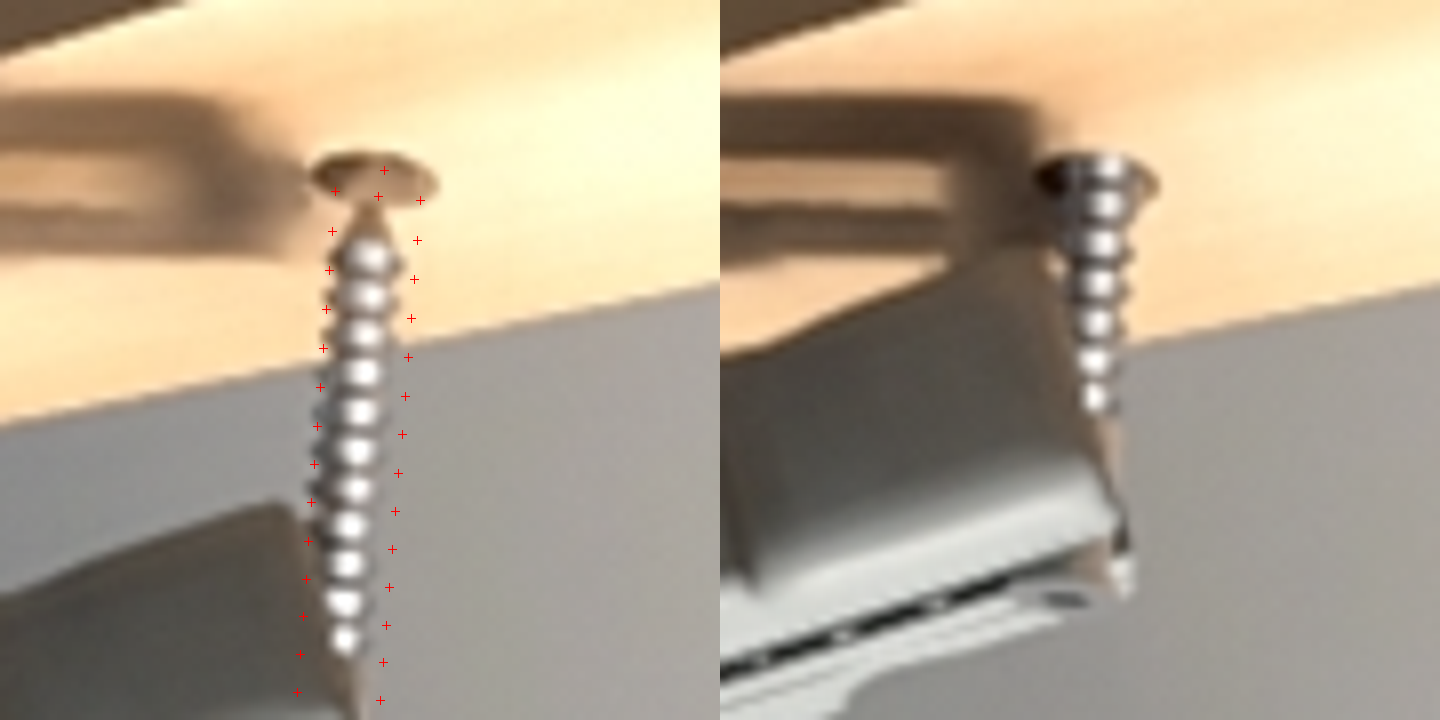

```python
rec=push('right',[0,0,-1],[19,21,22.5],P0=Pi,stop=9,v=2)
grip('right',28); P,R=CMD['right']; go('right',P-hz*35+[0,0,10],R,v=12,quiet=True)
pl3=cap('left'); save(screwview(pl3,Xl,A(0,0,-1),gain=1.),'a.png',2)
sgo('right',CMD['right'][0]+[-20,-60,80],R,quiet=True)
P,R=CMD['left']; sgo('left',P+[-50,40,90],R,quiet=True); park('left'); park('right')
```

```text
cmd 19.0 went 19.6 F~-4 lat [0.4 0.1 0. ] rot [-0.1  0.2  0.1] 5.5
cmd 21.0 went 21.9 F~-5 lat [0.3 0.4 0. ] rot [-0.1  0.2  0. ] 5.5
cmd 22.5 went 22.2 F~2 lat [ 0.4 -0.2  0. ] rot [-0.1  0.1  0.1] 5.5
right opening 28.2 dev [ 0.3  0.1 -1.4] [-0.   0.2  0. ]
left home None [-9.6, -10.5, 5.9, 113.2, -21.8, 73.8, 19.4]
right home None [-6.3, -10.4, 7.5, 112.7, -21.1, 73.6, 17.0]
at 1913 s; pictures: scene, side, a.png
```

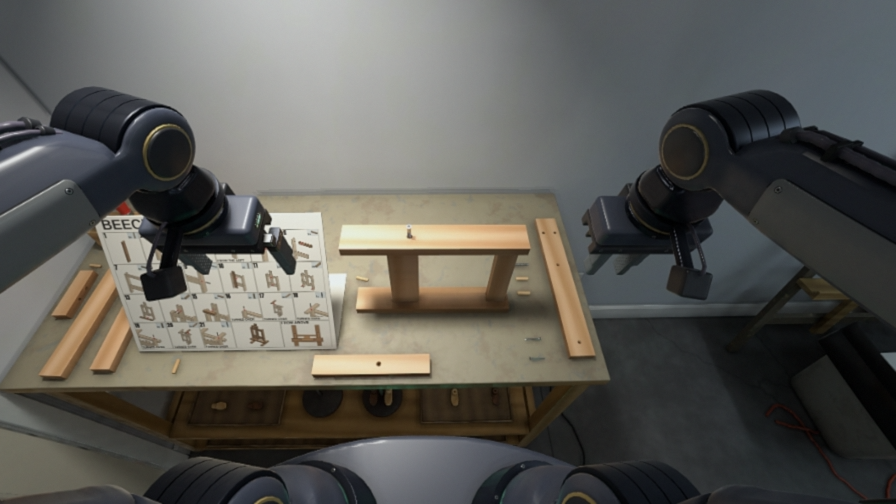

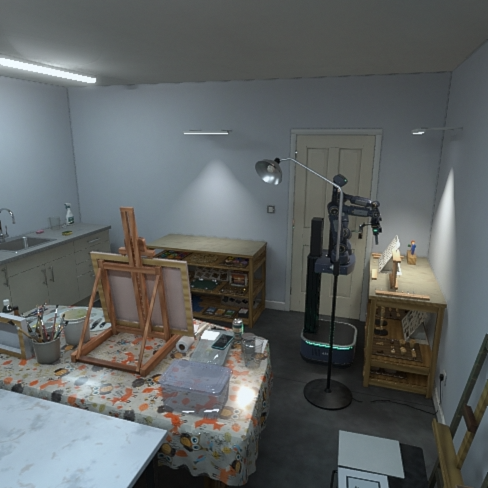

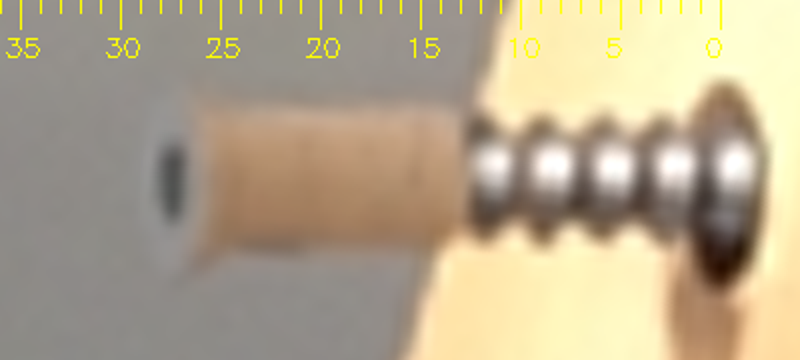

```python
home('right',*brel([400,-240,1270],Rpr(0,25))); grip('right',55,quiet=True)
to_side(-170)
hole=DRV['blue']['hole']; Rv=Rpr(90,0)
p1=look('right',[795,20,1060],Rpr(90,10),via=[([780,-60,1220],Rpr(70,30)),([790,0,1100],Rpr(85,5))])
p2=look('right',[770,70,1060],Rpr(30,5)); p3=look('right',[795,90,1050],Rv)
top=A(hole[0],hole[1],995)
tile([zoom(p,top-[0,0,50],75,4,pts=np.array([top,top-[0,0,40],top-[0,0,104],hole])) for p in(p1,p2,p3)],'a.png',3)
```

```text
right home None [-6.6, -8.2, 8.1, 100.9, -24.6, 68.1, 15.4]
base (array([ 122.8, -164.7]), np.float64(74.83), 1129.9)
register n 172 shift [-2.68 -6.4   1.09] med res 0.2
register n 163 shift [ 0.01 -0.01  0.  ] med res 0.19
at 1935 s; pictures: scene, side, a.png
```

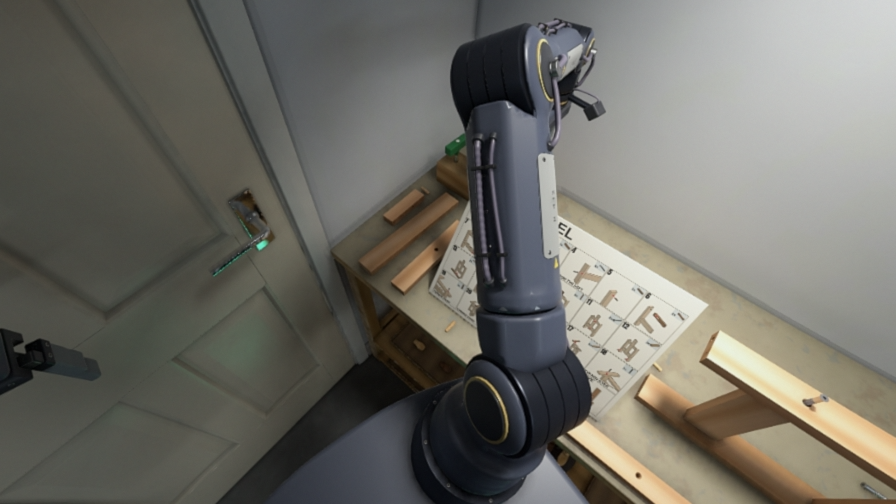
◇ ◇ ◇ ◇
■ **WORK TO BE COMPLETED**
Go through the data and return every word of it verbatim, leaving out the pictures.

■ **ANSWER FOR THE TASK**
```python
rec=push('right',[0,0,-1],[19,21,22.5],P0=Pi,stop=9,v=2)
grip('right',28); P,R=CMD['right']; go('right',P-hz*35+[0,0,10],R,v=12,quiet=True)
pl3=cap('left'); save(screwview(pl3,Xl,A(0,0,-1),gain=1.),'a.png',2)
sgo('right',CMD['right'][0]+[-20,-60,80],R,quiet=True)
P,R=CMD['left']; sgo('left',P+[-50,40,90],R,quiet=True); park('left'); park('right')
```

```text
cmd 19.0 went 19.6 F~-4 lat [0.4 0.1 0. ] rot [-0.1  0.2  0.1] 5.5
cmd 21.0 went 21.9 F~-5 lat [0.3 0.4 0. ] rot [-0.1  0.2  0. ] 5.5
cmd 22.5 went 22.2 F~2 lat [ 0.4 -0.2  0. ] rot [-0.1  0.1  0.1] 5.5
right opening 28.2 dev [ 0.3  0.1 -1.4] [-0.   0.2  0. ]
left home None [-9.6, -10.5, 5.9, 113.2, -21.8, 73.8, 19.4]
right home None [-6.3, -10.4, 7.5, 112.7, -21.1, 73.6, 17.0]
at 1913 s; pictures: scene, side, a.png
```




```python
home('right',*brel([400,-240,1270],Rpr(0,25))); grip('right',55,quiet=True)
to_side(-170)
hole=DRV['blue']['hole']; Rv=Rpr(90,0)
p1=look('right',[795,20,1060],Rpr(90,10),via=[([780,-60,1220],Rpr(70,30)),([790,0,1100],Rpr(85,5))])
p2=look('right',[770,70,1060],Rpr(30,5)); p3=look('right',[795,90,1050],Rv)
top=A(hole[0],hole[1],995)
tile([zoom(p,top-[0,0,50],75,4,pts=np.array([top,top-[0,0,40],top-[0,0,104],hole])) for p in(p1,p2,p3)],'a.png',3)
```

```text
right home None [-6.6, -8.2, 8.1, 100.9, -24.6, 68.1, 15.4]
base (array([ 122.8, -164.7]), np.float64(74.83), 1129.9)
register n 172 shift [-2.68 -6.4   1.09] med res 0.2
register n 163 shift [ 0.01 -0.01  0.  ] med res 0.19
at 1935 s; pictures: scene, side, a.png
```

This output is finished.